Cassa masih berusaha mencari kebenaran. Hal itu kudapati ketika dia masih bertanya ke semua orang. Hah, tak bisakah dia menyerah saja? Aku takut dia tak akan bisa bertahan setelah mengetahui faktanya. Namun, tampaknya mereka memang ditakdirkan sebagai sahabat, sama-sama keras kepala mereka masih melakukan hal yang ingin mereka lakukan. Yah, biarkan saja.

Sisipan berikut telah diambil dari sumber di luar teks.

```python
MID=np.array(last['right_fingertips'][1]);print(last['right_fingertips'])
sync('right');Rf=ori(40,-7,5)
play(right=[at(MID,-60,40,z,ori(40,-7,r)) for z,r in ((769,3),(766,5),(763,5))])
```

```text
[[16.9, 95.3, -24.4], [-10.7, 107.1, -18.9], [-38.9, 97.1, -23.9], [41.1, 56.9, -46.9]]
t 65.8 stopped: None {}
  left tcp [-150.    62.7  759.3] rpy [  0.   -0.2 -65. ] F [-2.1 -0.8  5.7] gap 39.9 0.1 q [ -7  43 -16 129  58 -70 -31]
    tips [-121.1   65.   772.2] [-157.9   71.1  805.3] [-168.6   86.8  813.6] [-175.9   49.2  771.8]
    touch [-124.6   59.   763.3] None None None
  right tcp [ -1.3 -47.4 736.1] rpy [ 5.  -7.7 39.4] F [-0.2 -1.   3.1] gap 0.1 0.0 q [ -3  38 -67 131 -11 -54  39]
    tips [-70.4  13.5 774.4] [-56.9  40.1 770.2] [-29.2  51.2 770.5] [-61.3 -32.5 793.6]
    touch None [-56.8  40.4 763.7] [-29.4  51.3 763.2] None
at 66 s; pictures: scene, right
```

Dengan begitu aku tak ikut andil dalam pencariannya. Hanya berada sebagai orang yang mendengarkan dan menyangkal segala hal, aku tetap mengamatinya dari jauh.

"Hei, Gia. Kau tahu?" Aku memandang foto adikku di dinding kamar. Berada di depan kasur. Wajah tersenyumnya tak merespon apa pun, dengan begitu aku hanya menghela napas. "Cassa, temanmu. Dia masih mencari kebenaran," lanjutku kemudian, tertawa sedikit sebelum memilih berdiri.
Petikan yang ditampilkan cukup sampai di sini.